Rab e dintorni

    L'isola e la città di Rab

    Isola di Rab – 16 Maggio 2009 - 120 anni di turismo

    Non sorprende che l'isola di Rab abbia la fama di una delle prime oasi turistiche del nord Adriatico. Grazie al mite clima mediterraneo e alla sua vegetazione, alla costa sinuosa e soleggiata, al suo mare azzurro, alle attraenti bellezze naturali, all'antichissima cultura e alle svariate civiltà che vi hanno lasciato traccia dal periodo greco-romano fino ai giorni nostri, Rab ha da sempre offerto molto ai turisti.

    Per tali ragioni nel 1889 il consiglio comunale ha formalmente dichiarato Rab una destinazione turistica e turistico-terapeutica. Tale decisione trae le sue origini dal piacevole clima e dal suo effetto terapeutico sulle malattie cardiache e del sistema respiratorio. Poco dopo l'avvio dello sviluppo del turismo, su Rab sono stati costruiti i primi alberghi.

    Le meravigliose spiagge di Rab già 120 anni fa erano tra le preferite dai primi turisti.
    Il paesaggio variegato dell’isola di Rab è maestoso ed unico se paragonato alle isole adriatiche. I contrasti sono visibili su tutta l’isola – a passeggio, in barca, in immersione nelle baie circostanti ed osservati da una prospettiva aerea in volo sopra l’isola.

    Da più di quasi 120 anni il turismo è stato accolto in tutte le case e i tradizionalmente ospitali abitanti di Rab hanno deciso di assicurare con il turismo la propria esistenza e quella delle future generazioni. Da allora Rab ha più volte vinto il premio come migliore destinazione turistica dell'Adriatico.

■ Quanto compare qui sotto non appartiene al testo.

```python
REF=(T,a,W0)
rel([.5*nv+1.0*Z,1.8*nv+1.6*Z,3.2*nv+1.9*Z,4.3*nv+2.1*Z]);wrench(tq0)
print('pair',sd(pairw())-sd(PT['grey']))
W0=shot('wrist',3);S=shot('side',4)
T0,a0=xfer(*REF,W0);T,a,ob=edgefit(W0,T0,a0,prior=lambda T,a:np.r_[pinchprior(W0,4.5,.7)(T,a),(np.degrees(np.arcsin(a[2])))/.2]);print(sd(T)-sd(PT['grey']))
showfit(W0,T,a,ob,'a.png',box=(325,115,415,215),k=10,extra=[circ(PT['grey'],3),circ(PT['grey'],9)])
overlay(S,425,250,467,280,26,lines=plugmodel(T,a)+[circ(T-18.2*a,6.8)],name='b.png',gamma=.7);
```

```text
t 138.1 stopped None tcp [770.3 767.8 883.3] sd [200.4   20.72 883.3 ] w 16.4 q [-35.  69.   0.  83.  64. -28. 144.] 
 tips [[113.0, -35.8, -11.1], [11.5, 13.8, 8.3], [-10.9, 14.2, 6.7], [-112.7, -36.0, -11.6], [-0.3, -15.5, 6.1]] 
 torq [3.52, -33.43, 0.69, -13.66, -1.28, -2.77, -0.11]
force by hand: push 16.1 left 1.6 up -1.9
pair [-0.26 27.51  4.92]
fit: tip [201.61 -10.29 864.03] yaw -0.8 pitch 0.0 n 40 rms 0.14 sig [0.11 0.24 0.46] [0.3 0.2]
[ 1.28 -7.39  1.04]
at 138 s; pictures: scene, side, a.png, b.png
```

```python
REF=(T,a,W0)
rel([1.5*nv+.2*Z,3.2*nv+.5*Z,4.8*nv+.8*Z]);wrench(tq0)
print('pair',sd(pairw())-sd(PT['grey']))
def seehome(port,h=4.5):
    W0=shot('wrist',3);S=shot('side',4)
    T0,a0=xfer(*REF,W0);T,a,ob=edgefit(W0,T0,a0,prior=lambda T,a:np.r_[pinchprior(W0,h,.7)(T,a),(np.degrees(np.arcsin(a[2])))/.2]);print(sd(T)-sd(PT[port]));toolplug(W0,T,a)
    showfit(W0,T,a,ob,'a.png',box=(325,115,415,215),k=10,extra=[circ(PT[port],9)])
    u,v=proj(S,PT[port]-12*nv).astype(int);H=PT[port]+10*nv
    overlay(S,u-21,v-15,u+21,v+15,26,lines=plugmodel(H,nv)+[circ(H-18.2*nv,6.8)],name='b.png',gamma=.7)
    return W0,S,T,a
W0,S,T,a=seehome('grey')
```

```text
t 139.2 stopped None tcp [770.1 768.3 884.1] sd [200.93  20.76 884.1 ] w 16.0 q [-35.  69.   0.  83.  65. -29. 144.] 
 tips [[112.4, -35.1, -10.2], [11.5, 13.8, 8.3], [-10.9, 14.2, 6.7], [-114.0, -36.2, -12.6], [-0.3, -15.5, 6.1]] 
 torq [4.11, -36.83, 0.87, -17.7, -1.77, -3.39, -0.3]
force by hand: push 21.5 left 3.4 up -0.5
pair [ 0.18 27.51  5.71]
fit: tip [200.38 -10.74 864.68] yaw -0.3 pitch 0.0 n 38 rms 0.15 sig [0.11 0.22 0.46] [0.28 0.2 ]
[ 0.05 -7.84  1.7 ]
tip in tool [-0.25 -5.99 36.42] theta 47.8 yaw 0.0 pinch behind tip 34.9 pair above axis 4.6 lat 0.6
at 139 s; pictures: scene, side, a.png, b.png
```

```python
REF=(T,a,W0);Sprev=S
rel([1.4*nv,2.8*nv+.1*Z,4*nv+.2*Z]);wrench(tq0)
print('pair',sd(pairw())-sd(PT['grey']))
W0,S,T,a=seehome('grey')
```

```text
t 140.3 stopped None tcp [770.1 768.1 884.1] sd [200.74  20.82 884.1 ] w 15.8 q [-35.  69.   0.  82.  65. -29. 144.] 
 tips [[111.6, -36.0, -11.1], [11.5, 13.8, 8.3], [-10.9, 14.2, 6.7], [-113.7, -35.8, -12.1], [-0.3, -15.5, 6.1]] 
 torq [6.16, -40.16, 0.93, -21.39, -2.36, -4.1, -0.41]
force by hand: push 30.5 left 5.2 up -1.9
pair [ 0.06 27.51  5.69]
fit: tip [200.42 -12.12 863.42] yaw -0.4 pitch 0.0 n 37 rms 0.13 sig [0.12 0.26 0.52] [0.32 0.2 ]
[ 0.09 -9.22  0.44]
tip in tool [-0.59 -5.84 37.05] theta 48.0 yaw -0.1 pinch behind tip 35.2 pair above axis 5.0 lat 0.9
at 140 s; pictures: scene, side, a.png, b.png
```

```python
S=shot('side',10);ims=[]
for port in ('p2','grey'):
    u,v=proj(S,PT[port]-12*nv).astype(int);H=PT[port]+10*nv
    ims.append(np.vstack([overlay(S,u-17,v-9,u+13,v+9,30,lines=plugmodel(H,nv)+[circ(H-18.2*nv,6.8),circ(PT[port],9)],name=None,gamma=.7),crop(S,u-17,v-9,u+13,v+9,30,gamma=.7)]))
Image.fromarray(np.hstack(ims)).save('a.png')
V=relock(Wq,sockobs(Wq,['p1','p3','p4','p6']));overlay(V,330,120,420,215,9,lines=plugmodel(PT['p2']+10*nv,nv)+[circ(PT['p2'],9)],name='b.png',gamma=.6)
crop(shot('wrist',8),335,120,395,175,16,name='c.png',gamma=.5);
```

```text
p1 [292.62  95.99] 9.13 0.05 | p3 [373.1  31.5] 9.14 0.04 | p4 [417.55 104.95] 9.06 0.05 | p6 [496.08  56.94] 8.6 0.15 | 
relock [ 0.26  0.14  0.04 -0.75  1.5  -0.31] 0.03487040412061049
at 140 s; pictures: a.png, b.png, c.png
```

    Ci auguriamo che, sfogliando questo depliant, sorga anche in voi il desiderio di visitare Rab, un’isola che, circondata dal mare smeraldino, giace nel cuore dell’Europa.

    Città di Rab

    Rab città Felice – Felix Arba

    La silhouette dei quattro campanili che si staglia dall’alta rupe della penisola è la nota immagine di Rab – l’immagine che l’accompagna da secoli.
    Con quasi impercettibili cambiamenti, questa silhouette è rimasta immobile da due millenni sulla rupe tra il golfo di Sant’Eufemia e un golfo più piccolo che oramai ha perso il suo nome originario poiché da secoli è conosciuto come porto cittadino.
    La città di Rab (in italiano Arbe). Fu eretta dalla popolazione illirica dei Liburni. In origine fu una rocca circondata da un muro a secco in pietra. L’insediamento che, quasi sicuramente, fu circoscritto da fitti boschi scuri di querce nere e pini mediterranei ebbe il nome di Arbe (scuro in lingua illirica).

    Dai quei tempi antichi fino ai giorni nostri la città di Rab continua ad essere l’ornamento dell’isola, ma anche il centro dal quale si irradiano la cultura, l’arte, l’istruzione…Le numerose chiese che troviamo nella città, come anche su tutta l’isola, non attestano esclusivamente la fede religiosa ma sono anche testimoni delle conquiste culturali, artistiche e architettoniche. I conventi, le chiese, i palazzi, gli edifici civili, le piazze, le logge come luogo di ritrovo, i fori giuridici e quelli commerciali della città testimoniano l’elevato grado di progresso raggiunto da questo ambiente sociale.
    Non sorprende pertanto che nel seno di Rab si sia formato anche Marco Antonio de Dominis, uno dei maggiori pensatori europei del XVI secolo, teologo, fisico, predicatore, riformatore ecclesiastico.
    Quando i romani nel II secolo a. C. arrivarono a Rab vi trovarono una città sviluppata. Ottaviano Augusto, il più grande tra gli imperatori romani, ordinò la costruzione di mura e torri circostanti la città per una più facile difesa. Sulle loro fondamenta ancor oggi si trovano resti delle cinta e di fortificazioni. I romani diedero alla città l’appellativo di “felice” – “Felix Arba”. Tale titolo contrassegnava la ricchezza, i meriti e l’importanza che Roma attribuiva a questo municipio.

    Dai lontani imperatori romani a Bisanzio, da Venezia ai regnanti ungheresi e croati, Rab spesso mutò i propri signori, ma la città rimase sempre risparmiata da grandi devastazioni. Forse l’appellativo romano di “Felix Arba” si riferiva anche a questo.